Ellos oscilan entre “la delincuencia juvenil” y la “molestia pública”, y si se trata de adultos son de los que están definitivamente instalados en la marginalidad, como le ocurre al viejo Tío Ernest, culpable de haber querido poner remedio a su soledad, lo que no está permitido a los pobres en un estado policial. Y también solitarios son el hombre y la mujer de El cuadro del barco de pesca, actores de una bellísima a la vez que amarga historia de amor. O el protagonista de Mr.
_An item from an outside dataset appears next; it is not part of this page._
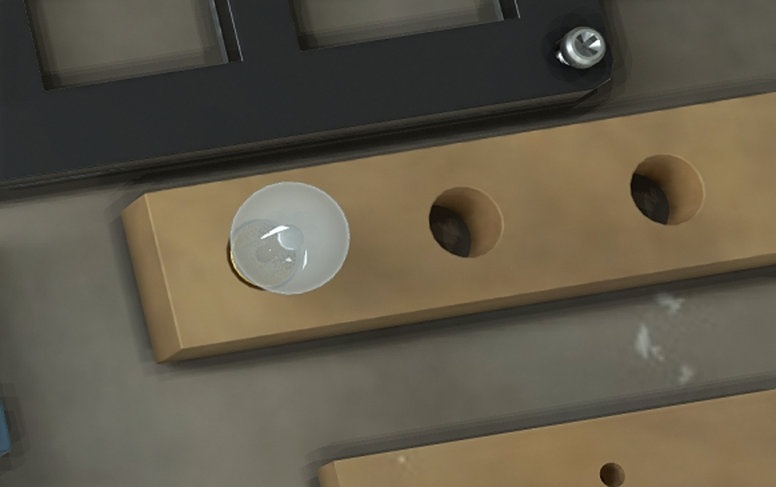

Raynor, el maestro de escuela, quien ejerce sus habilidades de voyeur para terminar contándonos indirectamente la trágica historia de una joven, pequeña obra maestra que sirve de paso como prueba de que Sillitoe supo asimilar provechosamente la espléndida tradición anglosajona del relato, y aquí en concreto la facultad que poseían Poe y su discípulo O. Henry para dar un giro totalmente inesperado a sus historias en la última línea.
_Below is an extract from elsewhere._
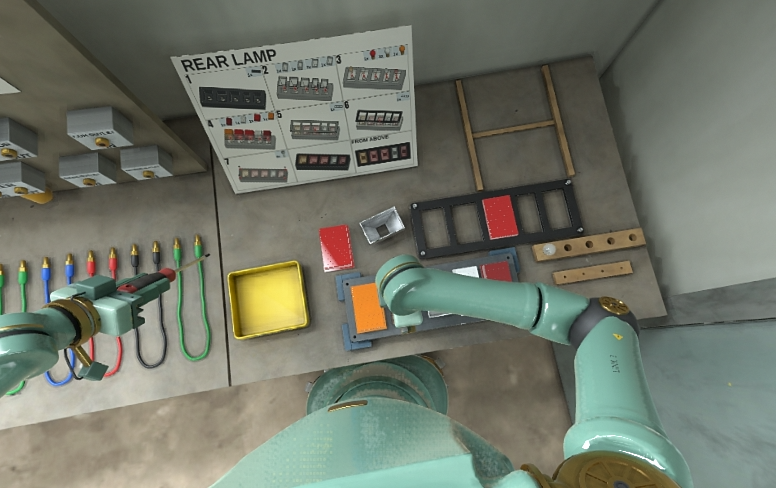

Sillitoe escribió estas narraciones a la edad de treinta años, uno después de haber obtenido el reconocimiento por Sábado por la noche y domingo por la mañana. Por aquel entonces vivía en Mallorca, a lo que alude en el último de los relatos, en el que viene a su memoria otro de los héroes de su infancia, el retrasado mental Frankie Buller, que también fue enviado a una institución (en su caso psiquiátrica) en la que recibió un tratamiento de electroshock que, como el aplicado a Smith en el reformatorio, estaba llamado a extirpar lo que en él había de “antisocial”. Pero este riguroso método científico, según nos informa el autor, no acabó del todo con el inasequible mundo de Frankie, ya que “hay una parte de la selva que el escalpelo nunca consigue alcanzar”.
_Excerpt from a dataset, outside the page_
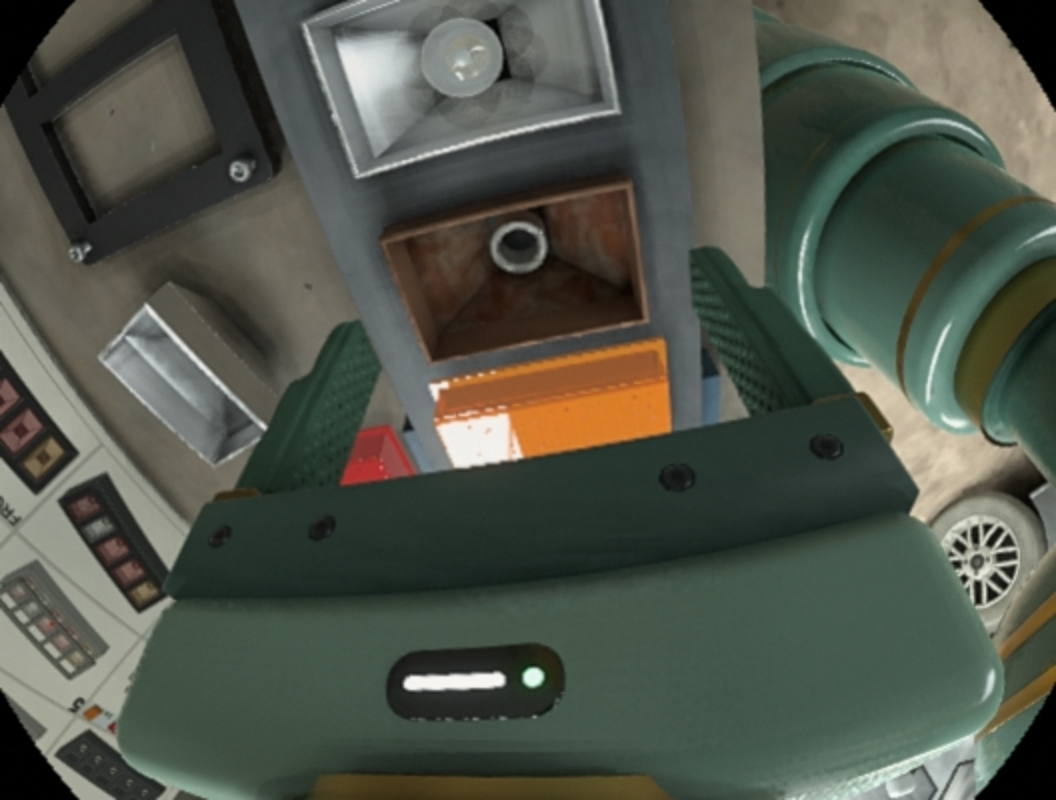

Los relatos que componen este libro ostentan una unidad propia no sólo por el carácter de sus personajes o por los escenarios en que se desenvuelven sus historias, sino también por una atmósfera que les es común. Esta atmósfera es la que se respiraba en Inglaterra a finales de la década de los ’50 e inicios de la siguiente, cuando la generación de postguerra se atrevió a cuestionar de arriba abajo el orden social, así como la anquilosada cultura dominante que guardaba con celo el recuerdo de un imperio ya marchito. Y si Karel Reisz se encargó en 1960 de traducir a imágenes la primera novela de Sillitoe, en 1962 le correspondió a otro miembro del Free Cinema, Tony Richardson, la adaptación para la gran pantalla de la historia de Colin Smith. Tarea ardua, ya que el relato original transcurre mayormente en la cabeza de su protagonista, contiene sólo los mínimos acontecimientos necesarios para hacer comprensible la historia y carece casi por completo de diálogos. Lo que no impide que el film La soledad del corredor de fondo sea el mayor logro de Richardson, a la misma altura que la narración de Sillitoe. Que aquél comprendió a la perfección las intenciones de éste lo demuestra el final de la película, en la que los internos del reformatorio entonan a coro uno de los himnos oficiosos de Gran Bretaña, ese que aún se canta en diversas solemnidades y que acaba con los versos: “No cesaré en mi lucha mental / ni dormirá mi espada en mi mano / mientras una nueva Jerusalén no hayamos construido / en la verde y placentera Inglaterra”. Una nueva Jerusalén que está lejos de haberse construido en el medio siglo transcurrido desde que Sillitoe escribió el relato, lo que explica la vigencia del mismo y la de estos muchachos que, junto a su rabia, son capaces de transmitir su protesta, su rebelión y sus lecciones de dignidad.